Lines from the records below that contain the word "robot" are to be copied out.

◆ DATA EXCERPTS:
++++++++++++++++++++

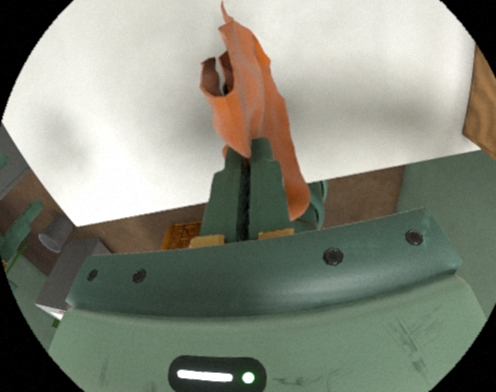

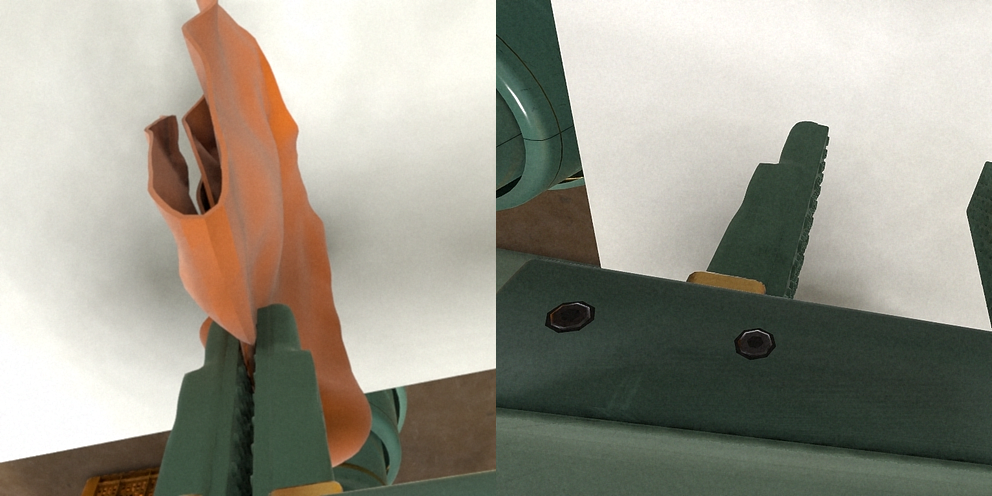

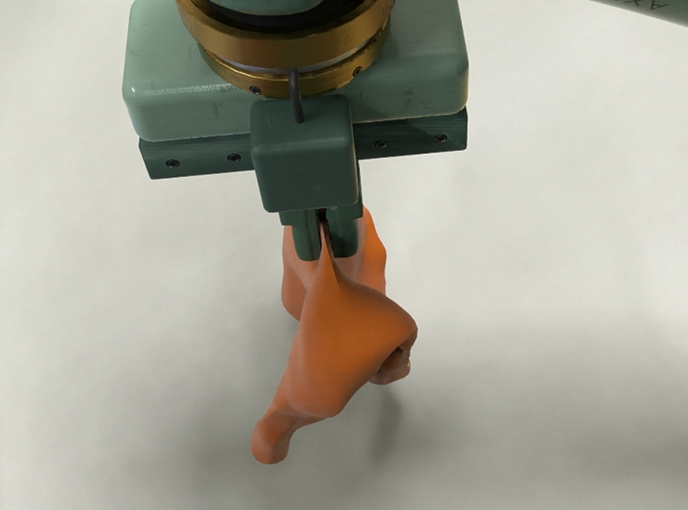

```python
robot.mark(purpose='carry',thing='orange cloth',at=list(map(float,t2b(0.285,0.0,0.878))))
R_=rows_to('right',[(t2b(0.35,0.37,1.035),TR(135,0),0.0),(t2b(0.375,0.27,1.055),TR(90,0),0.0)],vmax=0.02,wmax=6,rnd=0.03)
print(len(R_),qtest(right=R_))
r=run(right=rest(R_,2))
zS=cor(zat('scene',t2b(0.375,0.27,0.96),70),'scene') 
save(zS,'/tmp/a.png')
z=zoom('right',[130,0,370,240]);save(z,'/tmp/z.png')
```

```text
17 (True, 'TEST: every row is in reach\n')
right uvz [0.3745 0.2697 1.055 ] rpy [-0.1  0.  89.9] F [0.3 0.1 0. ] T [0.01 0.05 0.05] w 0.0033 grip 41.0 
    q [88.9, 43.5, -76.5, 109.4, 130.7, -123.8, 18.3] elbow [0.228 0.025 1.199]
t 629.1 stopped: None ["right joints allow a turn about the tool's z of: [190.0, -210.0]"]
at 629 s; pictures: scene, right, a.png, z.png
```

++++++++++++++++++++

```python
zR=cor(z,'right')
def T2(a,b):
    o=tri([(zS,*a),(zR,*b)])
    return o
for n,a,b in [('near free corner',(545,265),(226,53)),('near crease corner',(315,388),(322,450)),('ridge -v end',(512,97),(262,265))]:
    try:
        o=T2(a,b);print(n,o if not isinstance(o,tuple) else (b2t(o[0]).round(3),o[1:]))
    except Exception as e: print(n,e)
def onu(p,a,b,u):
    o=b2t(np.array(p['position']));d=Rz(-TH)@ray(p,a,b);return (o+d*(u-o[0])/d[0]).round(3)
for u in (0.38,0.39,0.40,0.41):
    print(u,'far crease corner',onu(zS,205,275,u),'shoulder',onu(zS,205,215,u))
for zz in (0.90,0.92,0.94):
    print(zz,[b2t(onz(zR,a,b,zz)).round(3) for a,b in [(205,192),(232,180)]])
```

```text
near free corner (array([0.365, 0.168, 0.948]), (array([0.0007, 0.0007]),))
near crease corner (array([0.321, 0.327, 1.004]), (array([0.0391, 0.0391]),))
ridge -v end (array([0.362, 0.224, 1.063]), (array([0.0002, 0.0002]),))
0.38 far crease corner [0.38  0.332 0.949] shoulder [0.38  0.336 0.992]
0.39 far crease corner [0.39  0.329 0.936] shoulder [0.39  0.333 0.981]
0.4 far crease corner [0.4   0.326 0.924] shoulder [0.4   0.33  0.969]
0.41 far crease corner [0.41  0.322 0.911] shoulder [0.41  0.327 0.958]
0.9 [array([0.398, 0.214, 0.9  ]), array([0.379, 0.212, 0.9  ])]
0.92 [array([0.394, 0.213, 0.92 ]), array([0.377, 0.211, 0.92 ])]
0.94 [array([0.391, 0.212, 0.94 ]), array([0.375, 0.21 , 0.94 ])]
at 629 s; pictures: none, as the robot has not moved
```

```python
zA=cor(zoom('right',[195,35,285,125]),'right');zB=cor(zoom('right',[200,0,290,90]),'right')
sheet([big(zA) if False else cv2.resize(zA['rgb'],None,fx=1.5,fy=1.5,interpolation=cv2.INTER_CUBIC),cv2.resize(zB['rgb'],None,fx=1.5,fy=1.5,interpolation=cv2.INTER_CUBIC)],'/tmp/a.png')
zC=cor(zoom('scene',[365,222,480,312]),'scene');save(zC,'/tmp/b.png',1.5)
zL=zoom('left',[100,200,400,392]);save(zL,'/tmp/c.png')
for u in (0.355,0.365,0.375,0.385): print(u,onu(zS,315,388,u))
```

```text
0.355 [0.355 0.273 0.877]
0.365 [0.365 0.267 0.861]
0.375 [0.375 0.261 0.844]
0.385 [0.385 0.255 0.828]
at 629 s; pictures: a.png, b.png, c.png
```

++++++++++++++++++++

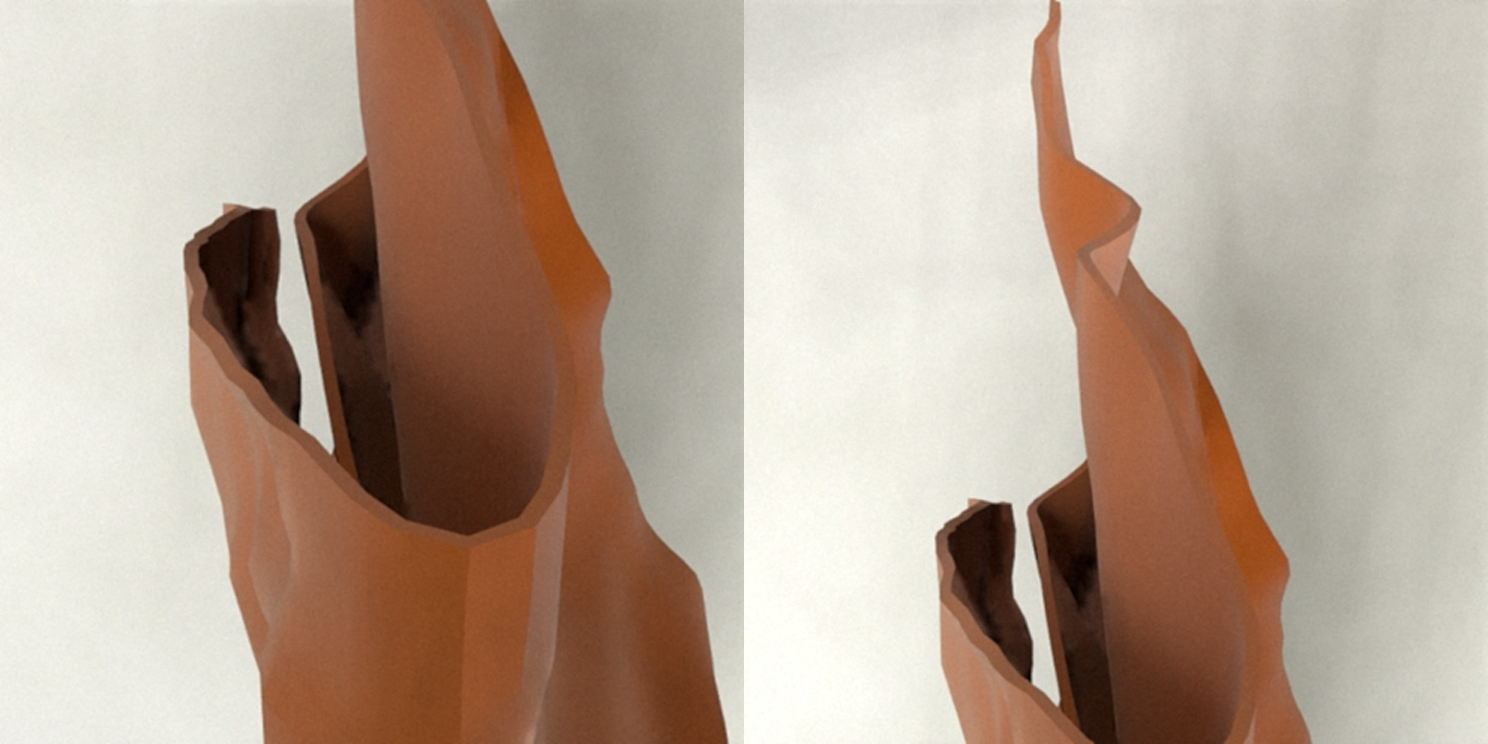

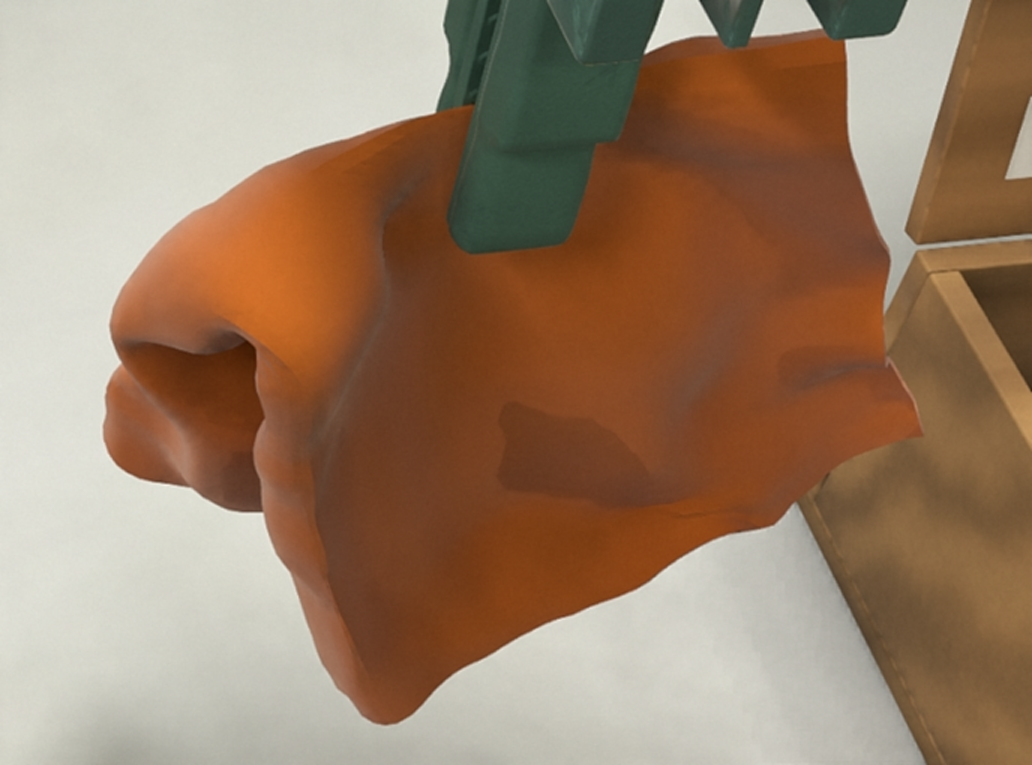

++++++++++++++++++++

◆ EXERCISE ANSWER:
robot.mark(purpose='carry',thing='orange cloth',at=list(map(float,t2b(0.285,0.0,0.878))))
at 629 s; pictures: none, as the robot has not moved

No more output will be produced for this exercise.